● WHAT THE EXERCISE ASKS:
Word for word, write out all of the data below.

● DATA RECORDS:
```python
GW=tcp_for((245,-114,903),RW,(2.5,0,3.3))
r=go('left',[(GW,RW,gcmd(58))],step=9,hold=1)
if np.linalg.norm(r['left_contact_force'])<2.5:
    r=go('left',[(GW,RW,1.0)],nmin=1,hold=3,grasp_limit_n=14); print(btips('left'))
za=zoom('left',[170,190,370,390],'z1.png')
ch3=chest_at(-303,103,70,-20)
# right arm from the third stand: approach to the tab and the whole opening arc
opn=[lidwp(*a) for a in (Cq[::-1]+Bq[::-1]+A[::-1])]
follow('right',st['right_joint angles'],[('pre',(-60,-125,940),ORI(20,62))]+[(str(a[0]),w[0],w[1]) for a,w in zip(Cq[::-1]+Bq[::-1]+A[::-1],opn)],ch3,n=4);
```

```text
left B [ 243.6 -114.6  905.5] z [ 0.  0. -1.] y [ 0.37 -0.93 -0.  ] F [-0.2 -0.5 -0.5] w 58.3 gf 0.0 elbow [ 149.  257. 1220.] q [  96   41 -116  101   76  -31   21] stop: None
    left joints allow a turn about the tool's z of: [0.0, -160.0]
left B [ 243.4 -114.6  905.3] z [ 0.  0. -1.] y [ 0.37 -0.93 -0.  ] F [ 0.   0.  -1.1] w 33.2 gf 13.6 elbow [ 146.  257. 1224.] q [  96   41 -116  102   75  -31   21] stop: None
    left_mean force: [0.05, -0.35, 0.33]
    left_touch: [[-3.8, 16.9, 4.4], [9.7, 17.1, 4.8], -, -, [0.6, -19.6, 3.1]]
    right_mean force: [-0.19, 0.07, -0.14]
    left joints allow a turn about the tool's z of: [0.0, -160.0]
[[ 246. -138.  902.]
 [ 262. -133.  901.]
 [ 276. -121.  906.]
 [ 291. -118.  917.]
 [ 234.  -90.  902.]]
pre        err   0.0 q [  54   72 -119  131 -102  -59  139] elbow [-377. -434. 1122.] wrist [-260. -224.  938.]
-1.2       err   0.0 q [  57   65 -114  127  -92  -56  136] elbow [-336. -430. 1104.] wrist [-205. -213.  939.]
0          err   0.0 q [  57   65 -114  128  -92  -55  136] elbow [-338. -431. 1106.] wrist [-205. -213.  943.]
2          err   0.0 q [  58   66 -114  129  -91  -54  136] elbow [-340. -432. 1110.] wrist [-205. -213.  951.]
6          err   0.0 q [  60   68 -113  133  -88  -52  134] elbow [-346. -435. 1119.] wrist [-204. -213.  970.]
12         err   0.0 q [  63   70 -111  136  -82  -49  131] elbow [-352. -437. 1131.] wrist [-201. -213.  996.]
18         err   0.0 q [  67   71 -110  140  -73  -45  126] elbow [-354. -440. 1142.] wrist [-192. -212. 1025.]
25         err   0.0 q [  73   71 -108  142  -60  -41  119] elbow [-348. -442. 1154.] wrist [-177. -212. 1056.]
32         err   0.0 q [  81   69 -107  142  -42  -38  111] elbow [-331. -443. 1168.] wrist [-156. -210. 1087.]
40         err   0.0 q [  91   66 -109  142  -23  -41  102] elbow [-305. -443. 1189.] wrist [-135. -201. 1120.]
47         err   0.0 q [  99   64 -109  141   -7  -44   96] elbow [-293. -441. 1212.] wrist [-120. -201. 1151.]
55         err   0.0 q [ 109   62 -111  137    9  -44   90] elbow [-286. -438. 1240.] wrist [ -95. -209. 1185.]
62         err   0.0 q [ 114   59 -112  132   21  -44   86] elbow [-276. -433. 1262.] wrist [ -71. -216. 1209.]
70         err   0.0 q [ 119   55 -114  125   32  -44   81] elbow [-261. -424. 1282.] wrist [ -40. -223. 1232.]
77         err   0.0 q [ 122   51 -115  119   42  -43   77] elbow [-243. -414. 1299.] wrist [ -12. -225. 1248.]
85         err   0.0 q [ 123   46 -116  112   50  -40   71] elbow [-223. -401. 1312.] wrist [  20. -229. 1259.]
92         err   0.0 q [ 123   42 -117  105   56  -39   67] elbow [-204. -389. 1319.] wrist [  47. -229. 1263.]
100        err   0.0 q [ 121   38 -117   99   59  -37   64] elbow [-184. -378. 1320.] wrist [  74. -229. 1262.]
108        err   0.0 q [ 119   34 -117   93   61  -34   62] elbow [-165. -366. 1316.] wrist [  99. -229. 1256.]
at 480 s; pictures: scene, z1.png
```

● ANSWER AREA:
```python
GW=tcp_for((245,-114,903),RW,(2.5,0,3.3))
r=go('left',[(GW,RW,gcmd(58))],step=9,hold=1)
if np.linalg.norm(r['left_contact_force'])<2.5:
    r=go('left',[(GW,RW,1.0)],nmin=1,hold=3,grasp_limit_n=14); print(btips('left'))
za=zoom('left',[170,190,370,390],'z1.png')
ch3=chest_at(-303,103,70,-20)
# right arm from the third stand: approach to the tab and the whole opening arc
opn=[lidwp(*a) for a in (Cq[::-1]+Bq[::-1]+A[::-1])]
follow('right',st['right_joint angles'],[('pre',(-60,-125,940),ORI(20,62))]+[(str(a[0]),w[0],w[1]) for a,w in zip(Cq[::-1]+Bq[::-1]+A[::-1],opn)],ch3,n=4);
```

```text
left B [ 243.6 -114.6  905.5] z [ 0.  0. -1.] y [ 0.37 -0.93 -0.  ] F [-0.2 -0.5 -0.5] w 58.3 gf 0.0 elbow [ 149.  257. 1220.] q [  96   41 -116  101   76  -31   21] stop: None
    left joints allow a turn about the tool's z of: [0.0, -160.0]
left B [ 243.4 -114.6  905.3] z [ 0.  0. -1.] y [ 0.37 -0.93 -0.  ] F [ 0.   0.  -1.1] w 33.2 gf 13.6 elbow [ 146.  257. 1224.] q [  96   41 -116  102   75  -31   21] stop: None
    left_mean force: [0.05, -0.35, 0.33]
    left_touch: [[-3.8, 16.9, 4.4], [9.7, 17.1, 4.8], -, -, [0.6, -19.6, 3.1]]
    right_mean force: [-0.19, 0.07, -0.14]
    left joints allow a turn about the tool's z of: [0.0, -160.0]
[[ 246. -138.  902.]
 [ 262. -133.  901.]
 [ 276. -121.  906.]
 [ 291. -118.  917.]
 [ 234.  -90.  902.]]
pre        err   0.0 q [  54   72 -119  131 -102  -59  139] elbow [-377. -434. 1122.] wrist [-260. -224.  938.]
-1.2       err   0.0 q [  57   65 -114  127  -92  -56  136] elbow [-336. -430. 1104.] wrist [-205. -213.  939.]
0          err   0.0 q [  57   65 -114  128  -92  -55  136] elbow [-338. -431. 1106.] wrist [-205. -213.  943.]
2          err   0.0 q [  58   66 -114  129  -91  -54  136] elbow [-340. -432. 1110.] wrist [-205. -213.  951.]
6          err   0.0 q [  60   68 -113  133  -88  -52  134] elbow [-346. -435. 1119.] wrist [-204. -213.  970.]
12         err   0.0 q [  63   70 -111  136  -82  -49  131] elbow [-352. -437. 1131.] wrist [-201. -213.  996.]
18         err   0.0 q [  67   71 -110  140  -73  -45  126] elbow [-354. -440. 1142.] wrist [-192. -212. 1025.]
25         err   0.0 q [  73   71 -108  142  -60  -41  119] elbow [-348. -442. 1154.] wrist [-177. -212. 1056.]
32         err   0.0 q [  81   69 -107  142  -42  -38  111] elbow [-331. -443. 1168.] wrist [-156. -210. 1087.]
40         err   0.0 q [  91   66 -109  142  -23  -41  102] elbow [-305. -443. 1189.] wrist [-135. -201. 1120.]
47         err   0.0 q [  99   64 -109  141   -7  -44   96] elbow [-293. -441. 1212.] wrist [-120. -201. 1151.]
55         err   0.0 q [ 109   62 -111  137    9  -44   90] elbow [-286. -438. 1240.] wrist [ -95. -209. 1185.]
62         err   0.0 q [ 114   59 -112  132   21  -44   86] elbow [-276. -433. 1262.] wrist [ -71. -216. 1209.]
70         err   0.0 q [ 119   55 -114  125   32  -44   81] elbow [-261. -424. 1282.] wrist [ -40. -223. 1232.]
77         err   0.0 q [ 122   51 -115  119   42  -43   77] elbow [-243. -414. 1299.] wrist [ -12. -225. 1248.]
85         err   0.0 q [ 123   46 -116  112   50  -40   71] elbow [-223. -401. 1312.] wrist [  20. -229. 1259.]
92         err   0.0 q [ 123   42 -117  105   56  -39   67] elbow [-204. -389. 1319.] wrist [  47. -229. 1263.]
100        err   0.0 q [ 121   38 -117   99   59  -37   64] elbow [-184. -378. 1320.] wrist [  74. -229. 1262.]
108        err   0.0 q [ 119   34 -117   93   61  -34   62] elbow [-165. -366. 1316.] wrist [  99. -229. 1256.]
at 480 s; pictures: scene, z1.png
```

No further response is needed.